When God Doesn't Speak Your Language
(Pioneers)

Despite technology that instantly connects the world, one-third of all languages today still don’t have a Scripture translation, and only 6 percent have the entire Bible. These ministries are rapidly changing that.

Samuel Mubbala came to know Christ as Savior in 1970 while working on an early translation of the Lugwere language Bible. In those days, the Bible used in his Ugandan community was in Luganda. Though it was a language of wider communication in the area, few in Mubbala’s people group (known as the Bagwere) understood it.

“To me, it felt like God was a Sunday visitor who came dressed in ceremonial garments, speaking the Luganda language, and would vanish after the service,” Mubbala says.

After hitting various dead ends on the version over the years, Wycliffe Bible Translators sent missionaries to the people group of 500,000 in 1999. Since then work has proceeded at a lightning-quick pace compared with previous efforts.

Mubbala and others received training in literacy and translation techniques. Among other steps: building an office to house the project, establishing a committee to oversee it, standardizing the language and starting a Lugwere dictionary that is nearly done.

Today more than half the New Testament is complete, with four books published to stimulate reading while people await the finished product. Professing Christians now number 2 percent of the population, with many indigenous Pentecostal churches formed in addition to mainstream denominations. 

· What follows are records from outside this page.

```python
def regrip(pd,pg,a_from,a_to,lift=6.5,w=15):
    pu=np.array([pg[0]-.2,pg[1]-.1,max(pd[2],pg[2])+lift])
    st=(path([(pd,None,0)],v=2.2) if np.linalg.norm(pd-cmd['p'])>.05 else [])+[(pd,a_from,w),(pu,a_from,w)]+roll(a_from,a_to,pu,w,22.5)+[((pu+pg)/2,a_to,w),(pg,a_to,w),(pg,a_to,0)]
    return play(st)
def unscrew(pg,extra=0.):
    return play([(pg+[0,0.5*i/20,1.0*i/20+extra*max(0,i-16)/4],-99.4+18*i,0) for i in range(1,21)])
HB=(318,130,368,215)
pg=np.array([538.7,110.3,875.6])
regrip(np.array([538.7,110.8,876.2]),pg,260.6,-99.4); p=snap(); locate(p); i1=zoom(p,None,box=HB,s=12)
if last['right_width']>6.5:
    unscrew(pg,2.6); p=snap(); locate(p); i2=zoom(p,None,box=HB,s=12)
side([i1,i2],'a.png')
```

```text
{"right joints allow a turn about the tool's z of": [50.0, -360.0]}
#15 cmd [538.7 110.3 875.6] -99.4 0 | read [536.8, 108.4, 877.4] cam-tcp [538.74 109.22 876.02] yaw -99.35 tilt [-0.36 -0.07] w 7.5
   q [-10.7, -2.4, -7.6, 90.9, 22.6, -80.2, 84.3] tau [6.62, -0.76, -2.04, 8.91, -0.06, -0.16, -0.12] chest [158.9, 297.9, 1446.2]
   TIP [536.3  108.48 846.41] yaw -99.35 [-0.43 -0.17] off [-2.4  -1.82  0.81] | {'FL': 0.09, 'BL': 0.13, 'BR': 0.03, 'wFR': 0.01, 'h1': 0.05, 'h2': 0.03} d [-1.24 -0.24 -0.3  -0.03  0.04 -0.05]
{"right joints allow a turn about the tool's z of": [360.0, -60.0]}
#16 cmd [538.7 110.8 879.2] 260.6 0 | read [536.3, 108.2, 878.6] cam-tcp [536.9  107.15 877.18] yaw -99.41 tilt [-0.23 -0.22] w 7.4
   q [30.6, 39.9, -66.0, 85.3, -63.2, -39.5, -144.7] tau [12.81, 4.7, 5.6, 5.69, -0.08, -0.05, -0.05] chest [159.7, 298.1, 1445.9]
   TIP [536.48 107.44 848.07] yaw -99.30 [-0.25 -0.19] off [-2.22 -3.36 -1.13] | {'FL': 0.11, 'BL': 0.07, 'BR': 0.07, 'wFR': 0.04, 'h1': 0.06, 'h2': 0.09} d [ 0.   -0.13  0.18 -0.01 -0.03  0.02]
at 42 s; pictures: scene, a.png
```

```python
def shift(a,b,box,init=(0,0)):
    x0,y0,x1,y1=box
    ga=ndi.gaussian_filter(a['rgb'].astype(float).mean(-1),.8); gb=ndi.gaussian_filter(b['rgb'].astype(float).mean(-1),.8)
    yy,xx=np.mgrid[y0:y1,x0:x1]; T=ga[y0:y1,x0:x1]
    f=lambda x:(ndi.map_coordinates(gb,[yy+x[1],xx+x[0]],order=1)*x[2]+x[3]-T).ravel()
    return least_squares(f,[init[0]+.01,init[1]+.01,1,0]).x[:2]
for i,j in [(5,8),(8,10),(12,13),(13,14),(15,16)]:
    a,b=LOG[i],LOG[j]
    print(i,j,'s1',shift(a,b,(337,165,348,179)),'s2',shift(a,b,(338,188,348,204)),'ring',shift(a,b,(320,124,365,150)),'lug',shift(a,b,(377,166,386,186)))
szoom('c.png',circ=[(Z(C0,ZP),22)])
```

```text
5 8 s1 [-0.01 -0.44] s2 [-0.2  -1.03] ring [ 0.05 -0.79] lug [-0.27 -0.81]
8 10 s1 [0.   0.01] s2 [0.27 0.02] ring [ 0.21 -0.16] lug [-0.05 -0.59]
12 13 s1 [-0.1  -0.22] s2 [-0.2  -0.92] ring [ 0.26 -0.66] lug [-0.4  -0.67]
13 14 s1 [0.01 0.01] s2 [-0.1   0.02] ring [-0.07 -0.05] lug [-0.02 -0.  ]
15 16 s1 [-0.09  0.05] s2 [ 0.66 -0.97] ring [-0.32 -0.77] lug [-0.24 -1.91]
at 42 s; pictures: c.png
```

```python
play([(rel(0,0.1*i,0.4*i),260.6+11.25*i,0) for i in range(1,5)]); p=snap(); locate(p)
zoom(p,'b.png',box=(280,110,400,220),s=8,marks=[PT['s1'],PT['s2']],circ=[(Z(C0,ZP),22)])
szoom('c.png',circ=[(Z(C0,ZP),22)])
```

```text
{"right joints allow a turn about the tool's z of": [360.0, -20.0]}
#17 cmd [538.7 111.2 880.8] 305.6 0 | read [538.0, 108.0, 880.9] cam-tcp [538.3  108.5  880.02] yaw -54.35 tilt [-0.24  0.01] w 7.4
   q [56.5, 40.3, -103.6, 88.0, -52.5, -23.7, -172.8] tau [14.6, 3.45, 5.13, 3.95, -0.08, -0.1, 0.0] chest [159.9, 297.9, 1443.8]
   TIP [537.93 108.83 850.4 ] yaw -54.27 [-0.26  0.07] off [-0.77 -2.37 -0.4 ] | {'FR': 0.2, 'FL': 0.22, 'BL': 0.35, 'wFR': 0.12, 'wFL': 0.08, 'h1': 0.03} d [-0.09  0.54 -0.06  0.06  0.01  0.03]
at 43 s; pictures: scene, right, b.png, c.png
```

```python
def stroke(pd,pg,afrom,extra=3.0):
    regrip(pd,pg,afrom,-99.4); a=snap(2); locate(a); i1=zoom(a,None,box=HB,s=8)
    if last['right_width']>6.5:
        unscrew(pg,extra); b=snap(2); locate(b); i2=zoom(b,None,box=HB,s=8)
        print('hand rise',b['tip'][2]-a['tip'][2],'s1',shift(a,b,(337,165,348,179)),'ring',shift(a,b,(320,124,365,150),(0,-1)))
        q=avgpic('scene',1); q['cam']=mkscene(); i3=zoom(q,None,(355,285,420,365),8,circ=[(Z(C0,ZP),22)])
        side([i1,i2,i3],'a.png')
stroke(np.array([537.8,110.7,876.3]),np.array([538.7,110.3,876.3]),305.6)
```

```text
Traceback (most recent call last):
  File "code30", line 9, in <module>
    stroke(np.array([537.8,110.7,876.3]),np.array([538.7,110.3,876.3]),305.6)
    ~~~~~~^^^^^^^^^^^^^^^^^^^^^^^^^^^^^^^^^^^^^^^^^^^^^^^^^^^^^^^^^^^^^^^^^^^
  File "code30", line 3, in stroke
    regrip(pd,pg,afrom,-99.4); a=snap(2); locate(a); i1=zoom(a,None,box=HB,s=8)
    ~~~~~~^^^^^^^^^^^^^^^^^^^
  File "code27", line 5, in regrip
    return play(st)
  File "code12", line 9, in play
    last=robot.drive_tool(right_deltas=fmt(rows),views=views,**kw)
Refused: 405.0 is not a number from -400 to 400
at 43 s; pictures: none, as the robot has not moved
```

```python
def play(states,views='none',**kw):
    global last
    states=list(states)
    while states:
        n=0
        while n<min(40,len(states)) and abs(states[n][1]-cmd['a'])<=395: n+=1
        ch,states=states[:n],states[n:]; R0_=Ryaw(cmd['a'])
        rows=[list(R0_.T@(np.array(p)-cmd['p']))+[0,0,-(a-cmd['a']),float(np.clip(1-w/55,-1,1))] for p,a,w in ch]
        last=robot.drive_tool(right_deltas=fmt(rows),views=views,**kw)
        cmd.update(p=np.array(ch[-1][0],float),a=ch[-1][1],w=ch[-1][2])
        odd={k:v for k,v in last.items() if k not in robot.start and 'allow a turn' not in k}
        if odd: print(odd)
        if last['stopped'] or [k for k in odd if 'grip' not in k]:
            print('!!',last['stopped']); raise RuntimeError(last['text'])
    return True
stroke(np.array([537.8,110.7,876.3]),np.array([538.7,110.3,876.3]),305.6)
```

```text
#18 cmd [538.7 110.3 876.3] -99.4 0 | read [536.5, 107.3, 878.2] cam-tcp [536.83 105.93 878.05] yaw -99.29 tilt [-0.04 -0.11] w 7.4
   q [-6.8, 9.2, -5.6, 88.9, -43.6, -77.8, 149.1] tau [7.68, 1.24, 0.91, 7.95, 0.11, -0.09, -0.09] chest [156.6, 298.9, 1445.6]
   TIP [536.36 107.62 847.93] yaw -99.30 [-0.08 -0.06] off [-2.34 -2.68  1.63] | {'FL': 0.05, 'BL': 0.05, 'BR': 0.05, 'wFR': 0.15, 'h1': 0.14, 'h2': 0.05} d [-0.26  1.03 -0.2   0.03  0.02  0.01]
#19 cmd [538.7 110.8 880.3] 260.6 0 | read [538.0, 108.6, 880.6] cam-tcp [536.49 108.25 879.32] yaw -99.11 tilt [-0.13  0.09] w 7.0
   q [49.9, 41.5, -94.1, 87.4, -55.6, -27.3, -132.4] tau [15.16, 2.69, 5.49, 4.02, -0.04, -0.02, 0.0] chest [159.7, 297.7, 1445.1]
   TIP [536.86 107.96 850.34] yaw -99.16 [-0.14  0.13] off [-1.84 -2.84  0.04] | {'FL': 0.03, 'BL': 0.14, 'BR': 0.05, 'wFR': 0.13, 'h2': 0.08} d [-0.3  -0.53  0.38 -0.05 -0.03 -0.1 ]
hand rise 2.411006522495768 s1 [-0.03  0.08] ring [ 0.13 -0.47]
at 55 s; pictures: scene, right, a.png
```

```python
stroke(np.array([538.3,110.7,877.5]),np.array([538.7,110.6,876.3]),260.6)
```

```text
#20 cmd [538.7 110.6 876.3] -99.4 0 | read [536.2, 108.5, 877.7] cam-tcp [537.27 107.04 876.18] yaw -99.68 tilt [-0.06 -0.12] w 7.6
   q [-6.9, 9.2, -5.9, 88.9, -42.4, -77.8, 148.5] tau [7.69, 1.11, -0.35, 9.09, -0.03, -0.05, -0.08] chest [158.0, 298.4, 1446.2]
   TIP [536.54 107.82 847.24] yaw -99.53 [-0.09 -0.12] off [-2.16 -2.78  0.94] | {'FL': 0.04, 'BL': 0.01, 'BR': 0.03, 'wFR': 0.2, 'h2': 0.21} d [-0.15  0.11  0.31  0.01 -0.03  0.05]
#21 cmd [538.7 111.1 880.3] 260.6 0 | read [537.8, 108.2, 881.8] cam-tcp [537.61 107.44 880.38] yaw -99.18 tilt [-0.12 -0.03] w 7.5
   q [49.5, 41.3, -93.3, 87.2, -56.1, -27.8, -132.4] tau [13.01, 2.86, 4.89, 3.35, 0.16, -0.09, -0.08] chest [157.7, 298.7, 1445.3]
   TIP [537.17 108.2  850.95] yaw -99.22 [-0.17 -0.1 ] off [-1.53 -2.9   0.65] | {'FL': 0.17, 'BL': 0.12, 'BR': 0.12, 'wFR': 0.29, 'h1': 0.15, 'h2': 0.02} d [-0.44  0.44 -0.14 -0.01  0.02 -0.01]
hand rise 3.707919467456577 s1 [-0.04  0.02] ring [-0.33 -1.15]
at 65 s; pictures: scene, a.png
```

“The Lugwere Bible translation seems to be the anchor of Christianity in the community,” says Mubbala, team leader of the project.

As rapid as advancements in eastern Uganda appear, the speed at which translations are being completed around the globe is even faster. Thanks to technology, more reliance on native translators and better cooperation among agencies, the Bible is headed for every corner of the world. Much remains to be done, since approximately 2,000 of the world’s 6,800-plus languages still don’t have a translation. Many that do don’t have the full Bible. Yet the 30-plus years it often took to complete a translation has been cut in half by some. The World Bible Translation Center in Arlington, Texas, reports finishing a New Testament in just three years.

“There’s an end-times element to this,” says Jim Thompson, regional field director for Chicago-based Bible League International. “In Matthew 24:14, Jesus said the gospel of the kingdom would be preached to all people groups and then the end shall come. God the Father desires that every people group, which includes culture and language groups, be able to hear about Jesus Christ.”

Technology Brings extreme change

Today this goal is unfolding via developments once only dreamed of in science-fiction novels. One example is a translation taking place on a remote island in Indonesia under the direction of The Seed Company, a subsidiary of Wycliffe. Larry Jones, senior vice president of field programs, says satellites that came online in 2009 enabled his wife to connect via the Internet with a friend in the rain forest. Thanks to electronic exchanges, the translation that used to drag because of difficult travel and long lapses in contact is nearing completion.

“What this has enabled them to do is involve many people in this final revision process,” Jones says. “That they can do that on-site involves many more people and so they’re getting a higher quality product. They’re getting more engagement with the community, which is excited about getting Scripture in their own language, and they’re also getting it much faster.”

This type of cooperation is producing spin-off benefits. Two years ago, a physician in India invited the Seed Company to his region. His effort to create a translation over the previous decade had modest results. Instead of waiting for a Bible translation, the doctor—a believer—wanted help producing scripturally based stories in a matter of months. He promised to use them in ministry to people in the medical clinics, orphanage and schools he supported.

Just after the first set was completed, severe flooding drove thousands of local people into refugee camps. Storytellers visited the camps to tell the scriptural stories in a familiar tongue.

“[The refugees] had never heard the name of Jesus in their ... language before,” says Roy Peterson, president and CEO of the ministry. “Churches have been started in six people groups”

Wycliffe Senior Vice President Ruth Hubbard traces the origins of this acceleration to 1999 when various ministries adopted Vision 2025—a campaign that set 2025 as the year for seeing a translation in progress in every language needing one.

After establishing that goal, a linguist with the language-development nonprofit SIL International developed Adapt It, one of more than 60 software products the Seed Company offers to support field workers. The program helps translators navigate languages that have a common base; for example, French, English and Spanish, which have Latin as their common root. 

It speeds up the process by enabling a draft that is about 85 percent accurate, Hubbard says. While considerable refinements are needed, a first-draft Bible can be ready in weeks instead of years. Augmenting this are programs that accelerate the process of interpreting passages.

Other developments are enhancing work elsewhere. One Wycliffe translator in Florida visits a people group in Asia regularly and confers the rest of the year with them on the Web phone service Skype. 

“God allowed man to create and develop the computer and all the technology that went with it for His purposes and lets the rest of the world use it,” Hubbard believes. “Skype is affecting our work, and it’s phenomenal.”